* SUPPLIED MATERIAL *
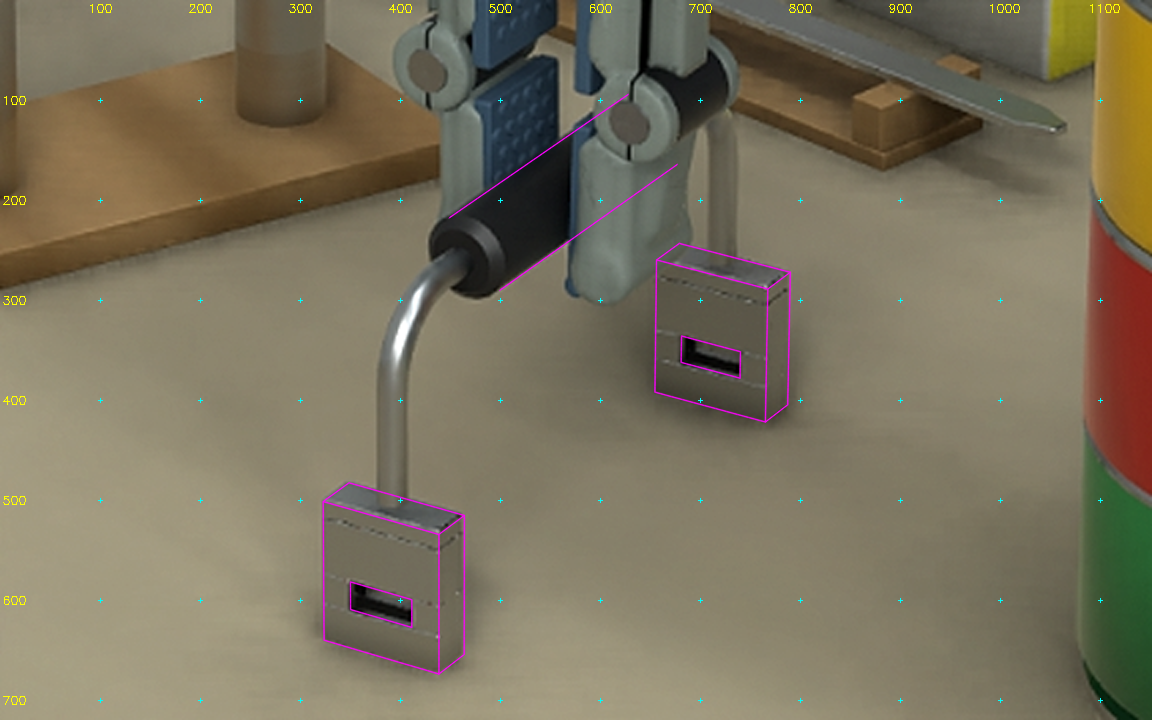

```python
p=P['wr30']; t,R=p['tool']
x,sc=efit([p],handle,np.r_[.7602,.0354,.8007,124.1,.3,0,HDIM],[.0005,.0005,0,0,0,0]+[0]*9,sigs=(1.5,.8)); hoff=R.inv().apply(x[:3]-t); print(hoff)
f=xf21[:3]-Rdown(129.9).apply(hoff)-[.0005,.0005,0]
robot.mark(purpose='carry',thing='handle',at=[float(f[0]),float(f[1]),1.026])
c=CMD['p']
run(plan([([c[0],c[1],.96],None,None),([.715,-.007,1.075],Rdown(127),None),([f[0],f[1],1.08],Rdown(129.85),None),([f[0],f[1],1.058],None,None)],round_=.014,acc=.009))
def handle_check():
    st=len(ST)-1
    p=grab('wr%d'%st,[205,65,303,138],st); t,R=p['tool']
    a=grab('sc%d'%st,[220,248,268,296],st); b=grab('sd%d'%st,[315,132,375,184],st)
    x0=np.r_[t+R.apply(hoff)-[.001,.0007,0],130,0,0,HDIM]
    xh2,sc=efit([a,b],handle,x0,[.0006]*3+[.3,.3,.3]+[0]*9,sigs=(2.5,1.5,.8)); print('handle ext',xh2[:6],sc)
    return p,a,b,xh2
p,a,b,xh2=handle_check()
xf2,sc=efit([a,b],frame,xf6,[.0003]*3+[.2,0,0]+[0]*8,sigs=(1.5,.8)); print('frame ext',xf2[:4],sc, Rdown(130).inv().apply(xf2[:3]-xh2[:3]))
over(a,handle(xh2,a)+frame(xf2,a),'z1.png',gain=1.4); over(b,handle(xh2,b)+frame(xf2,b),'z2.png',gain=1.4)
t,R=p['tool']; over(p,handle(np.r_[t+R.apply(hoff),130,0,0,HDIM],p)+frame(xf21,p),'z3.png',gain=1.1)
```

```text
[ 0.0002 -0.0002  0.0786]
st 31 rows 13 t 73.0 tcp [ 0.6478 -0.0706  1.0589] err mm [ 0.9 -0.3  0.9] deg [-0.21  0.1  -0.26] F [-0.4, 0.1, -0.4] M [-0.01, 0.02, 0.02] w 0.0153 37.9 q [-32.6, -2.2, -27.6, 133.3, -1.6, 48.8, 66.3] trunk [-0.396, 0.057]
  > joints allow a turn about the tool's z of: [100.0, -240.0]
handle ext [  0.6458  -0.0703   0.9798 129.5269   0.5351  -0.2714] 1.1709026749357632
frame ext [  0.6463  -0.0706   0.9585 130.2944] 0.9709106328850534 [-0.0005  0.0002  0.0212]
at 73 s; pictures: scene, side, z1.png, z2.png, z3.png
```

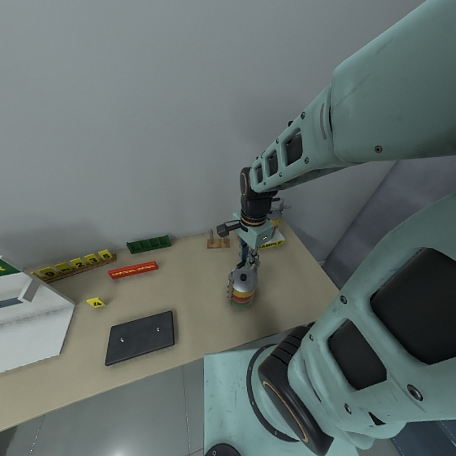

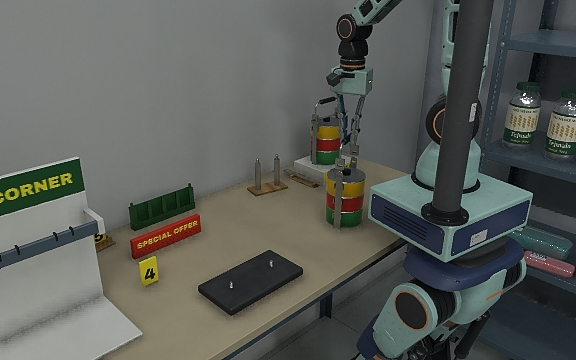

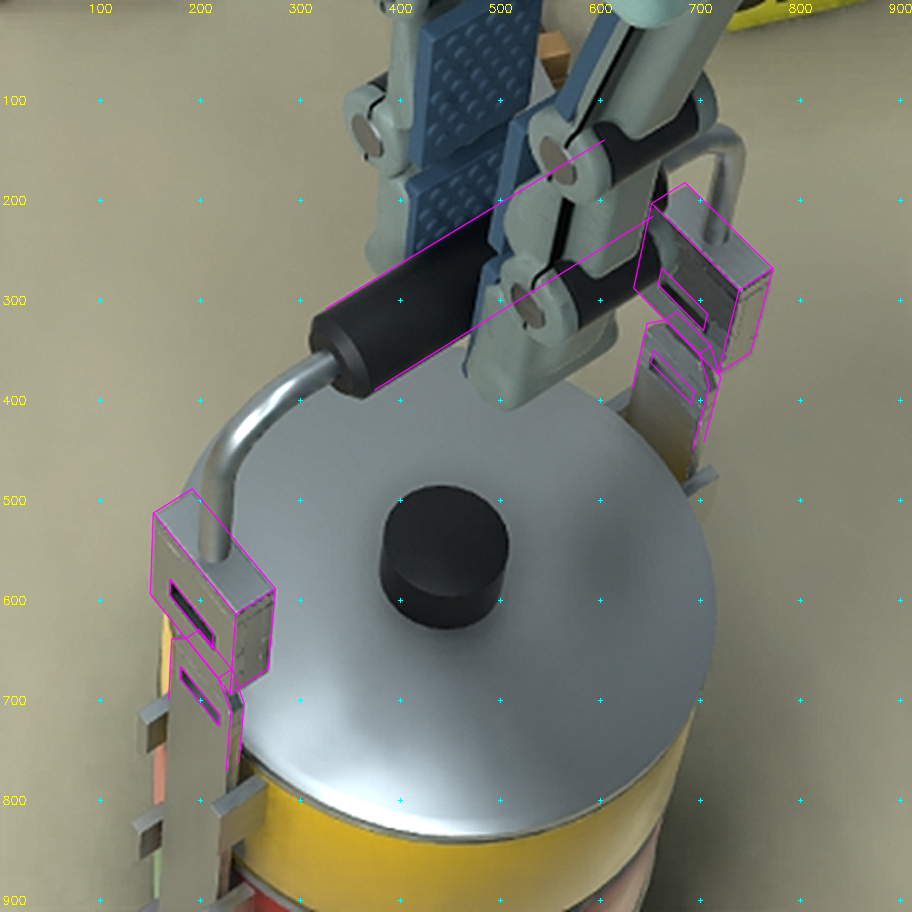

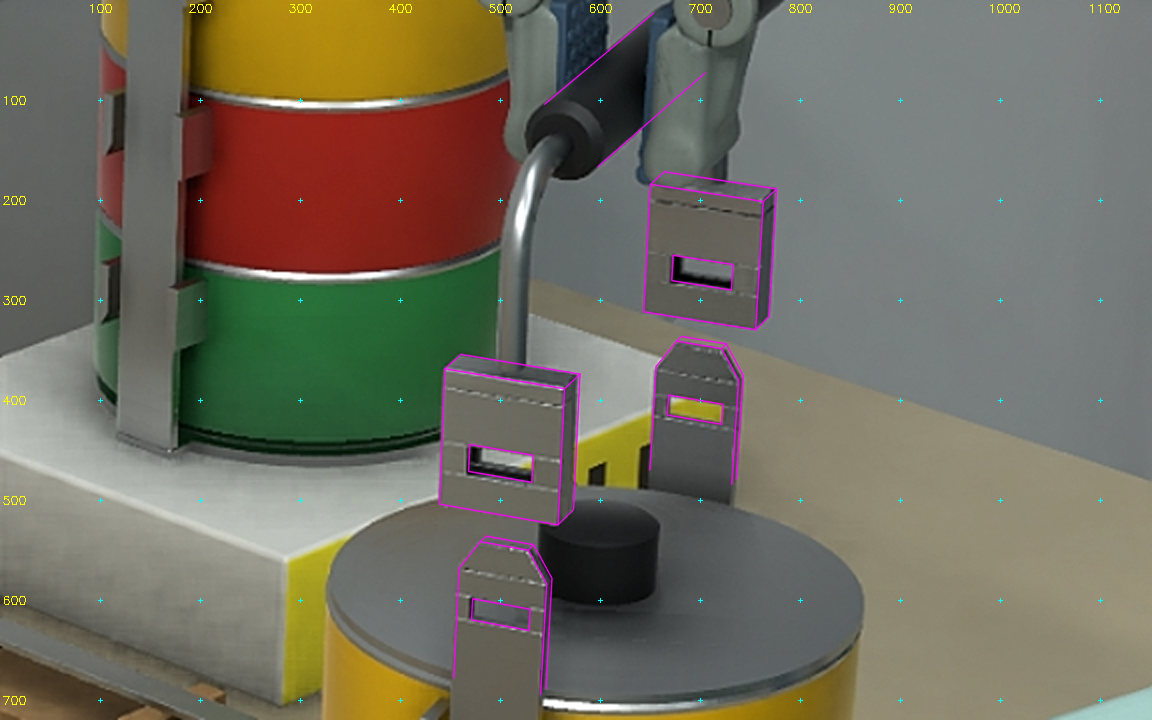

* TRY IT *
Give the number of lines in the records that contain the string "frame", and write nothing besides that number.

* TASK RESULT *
4